Numa nota publicada na terça-feira, no blogue da livraria, Jaime Bulhosa escreve que “chegou a hora de a livraria Pó dos Livros ‘celebrar o dia da liquidação total’”, pois “no dia 31 de Março de 2018, mais esta livraria passará a ser uma mera recordação, um pedaço de pó na memória de poucos”.
Sobre as razões que levam a este fecho, o responsável afirma que escreverá mais tarde, como fará “os devidos agradecimentos” a quem sempre apoiou o projeto, “porque percebe qual importância da existência de uma rede de livrarias independentes em todas as nossas vilas e cidades”.
No blogue da Pó dos Livros, Jaime Bulhosa admite que já previa este fim, pelo menos desde março de 2011, altura em que escreveu um texto, que agora recorda, sobre como "um abutre" planava sobre a livraria, desde que esta abriu portas, em setembro de 2007.
“Nunca passava para cá da linha da porta. No entanto, rondava de perto, dava uma bicada, ou duas, nos nossos pés e ficava inquieto à espera que chegasse a hora fatal, grasnando num som surdo, como só os abutres sabem fazer: ‘Quando é que chega o dia da liquidação total? Mais cedo ou mais tarde, todas as livrarias irão fechar’”.
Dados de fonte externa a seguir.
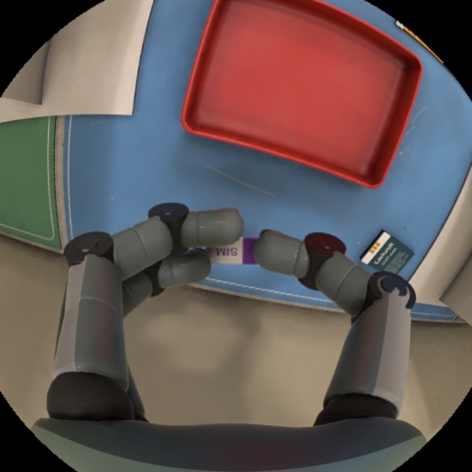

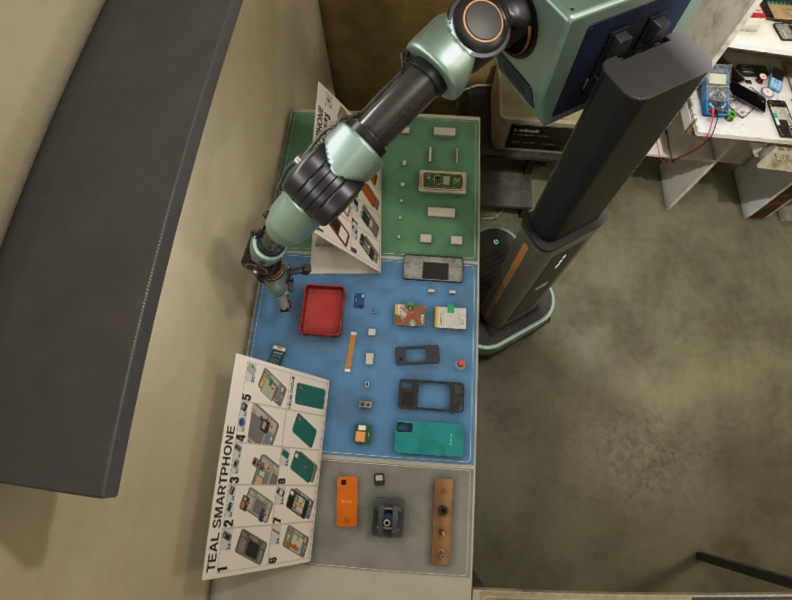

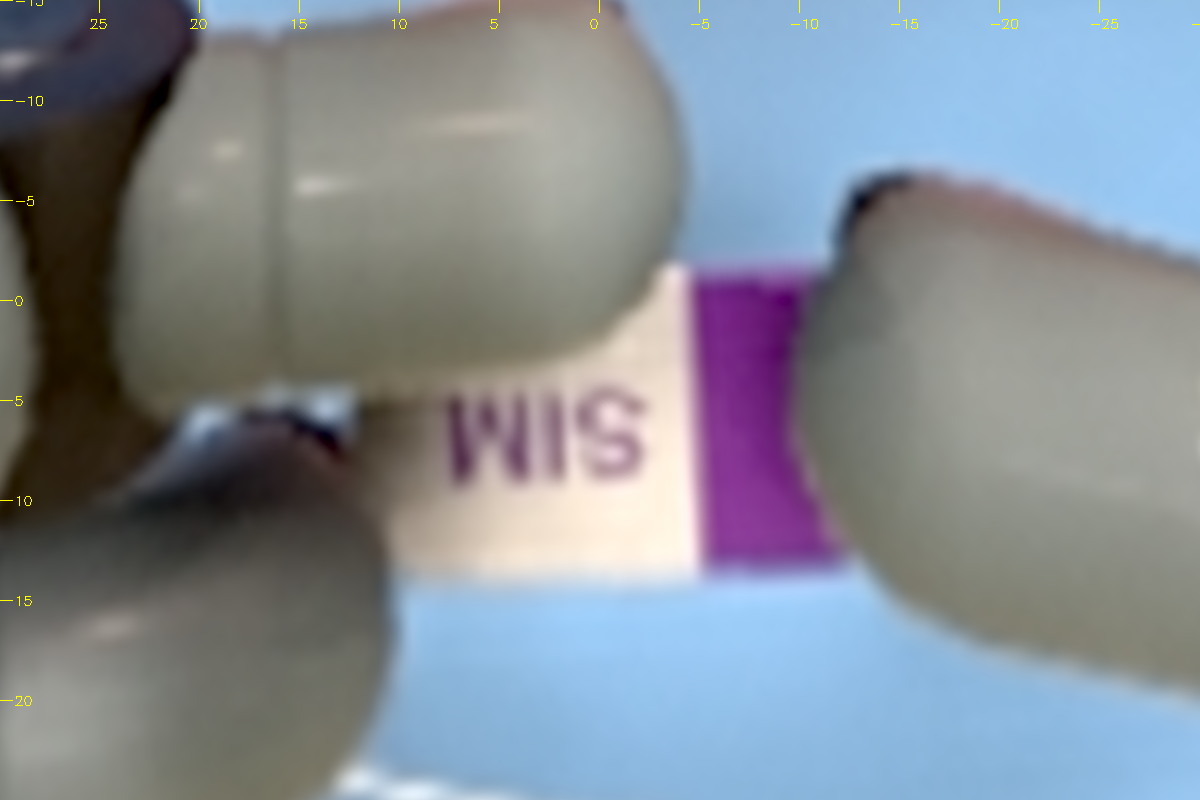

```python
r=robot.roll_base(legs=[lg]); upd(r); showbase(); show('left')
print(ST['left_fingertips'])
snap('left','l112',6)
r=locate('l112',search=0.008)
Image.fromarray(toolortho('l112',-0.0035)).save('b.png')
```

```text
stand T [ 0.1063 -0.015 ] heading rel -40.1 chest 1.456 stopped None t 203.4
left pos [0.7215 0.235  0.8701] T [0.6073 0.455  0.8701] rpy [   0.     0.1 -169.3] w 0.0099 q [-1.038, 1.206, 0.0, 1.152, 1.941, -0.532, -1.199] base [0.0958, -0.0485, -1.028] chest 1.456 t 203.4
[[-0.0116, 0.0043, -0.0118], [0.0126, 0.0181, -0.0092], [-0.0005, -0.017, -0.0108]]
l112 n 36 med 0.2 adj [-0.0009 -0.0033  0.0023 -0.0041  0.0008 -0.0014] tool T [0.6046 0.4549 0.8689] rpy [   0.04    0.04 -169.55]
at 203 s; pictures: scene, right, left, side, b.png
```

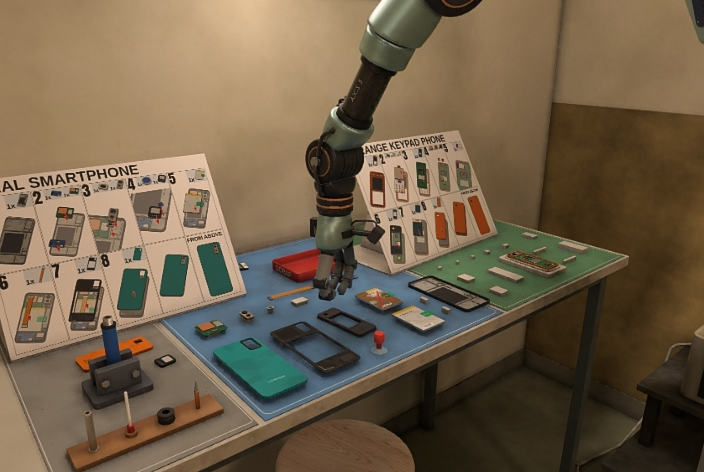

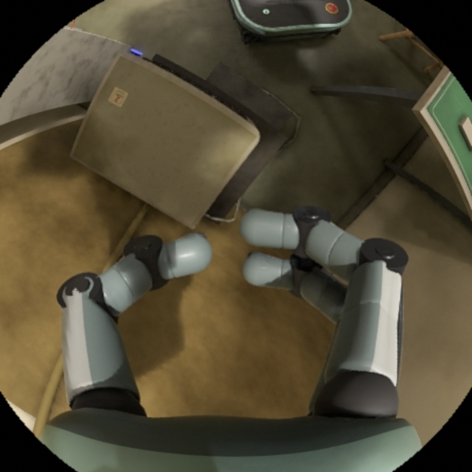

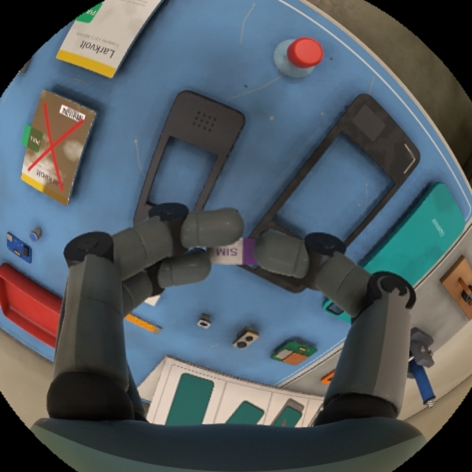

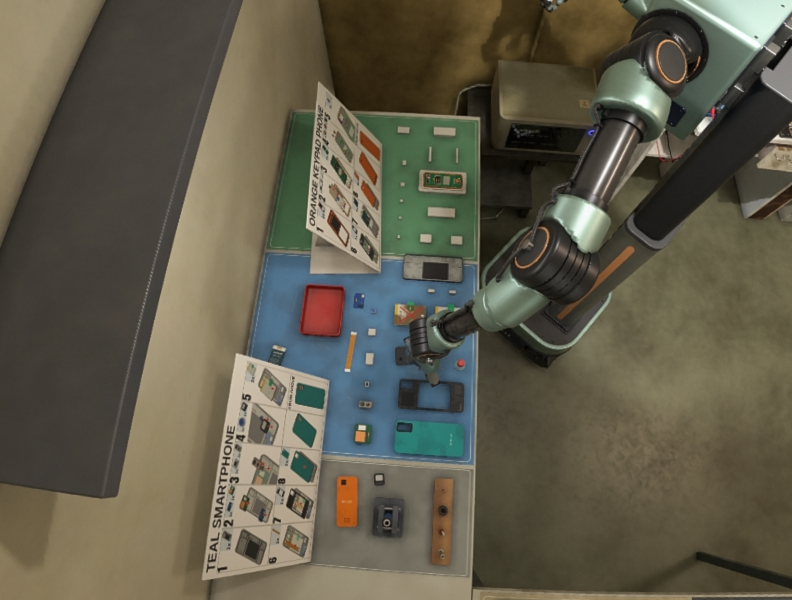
Nesse mesmo texto, o responsável da livraria lembra como tentaram “enxotar para longe” o abutre e como ele “voltava sempre”, olhando “de viés” e procurando “aromas de moribundo”.
“Contudo, ainda não tinha chegado a nossa hora e voou com notícias de defunto, vindas de outras paragens”.
A situação agravou-se nos anos seguintes, como escreve nesse texto, que recorda como o abutre regressou “acompanhado com mais amigos, urubus, corvos e outros necrófagos”, todos “vestidos a rigor de plumas negras reluzentes, entoando já a marcha fúnebre de Chopin” e repetindo a sentença: “Quando é que chega o dia da liquidação total? Mais cedo ou mais tarde, todas as livrarias irão fechar”.
Mas mais uma vez, ainda não tinha chegado a hora e, nesse março de 2011, as aves foram-se embora.
Sete anos depois, Jaime Bulhosa não volta a falar do abutre, nem das outras aves necrófagas, mas reconhece ter chegado a hora de “celebrar o dia da liquidação total”.
Desde a fundação, a livraria gerida por Jaime Bulhosa e Isabel Nogueira foi distinguida como Melhor Livraria Independente, pela Revista Ler e a Booktailors, recebeu o prémio de Melhor Blogue de Livraria ou Editora da Blibie, e foi eleita a segunda Livraria Preferida de Lisboa, na votação promovida pela Associação Portuguesa de Editores e Livreiros, com as Bibliotecas Municipais de Lisboa, em 2013.
No seu blogue, a Pó dos Livros define-se como "uma livraria de bairro, independente, alternativa, com livreiros experientes".
Situada, originalmente, na avenida Marquês de Tomar, transferiu-se, mais tarde, para a atual localização, no n.º 58A da avenida Duque de Ávila, na esquina com a Conde de Valbom.
Num local e no outro, Jaime Bulhosa procurou criar um ambiente próximo das "antigas e tradicionais livrarias de Londres, com estantes altas, negras, de madeira trabalhada, e com as paredes coloridas", dirigindo-se a "um público diferenciado do das livrarias de grande superfície, clientes mais exigentes, mais seletivos".
"Oferecemos um largo conjunto de livros, que passa pelas novidades editoriais dos autores mais valorizados, pelo fundo de catálogo, livros raros e usados, pelos clássicos da literatura que, cada vez mais, são difíceis de encontrar nas livrarias de centro comercial. Tentamos dar o máximo de visibilidade aos catálogos das pequenas editoras, a edições de autor e a textos esquecidos", lê-se no blogue da loja.
"Privilegiamos, sem nenhum pudor (...), as editoras e chancelas de qualidade", escreve Jaime Bulhosa, destacando a exigência na seleção dos livros infantis e juvenis, por ser "quase sempre nestas faixas etárias que se ganha o apetite, ou não, pela leitura", e a disponibilidade para "satisfazer aqueles pedidos que ninguém quer aceitar, porque dão muito trabalho e pouco retorno financeiro", que impõem "périplos pelos alfarrabistas, feiras de usados (...), em busca de um só livro que há muito se encontra esgotado".
O nome da livraria tem origem numa passagem de "A Sombra do Vento", de Carlos Ruis Zafón, sobre "um cemitério de livros esquecidos", cheios de pó, que recordou a Jaime Bulhosa uma história passada com seu pai, em que este lhe explicou que os livros com pó são os mais importantes, por serem aqueles que "resistiram ao tempo".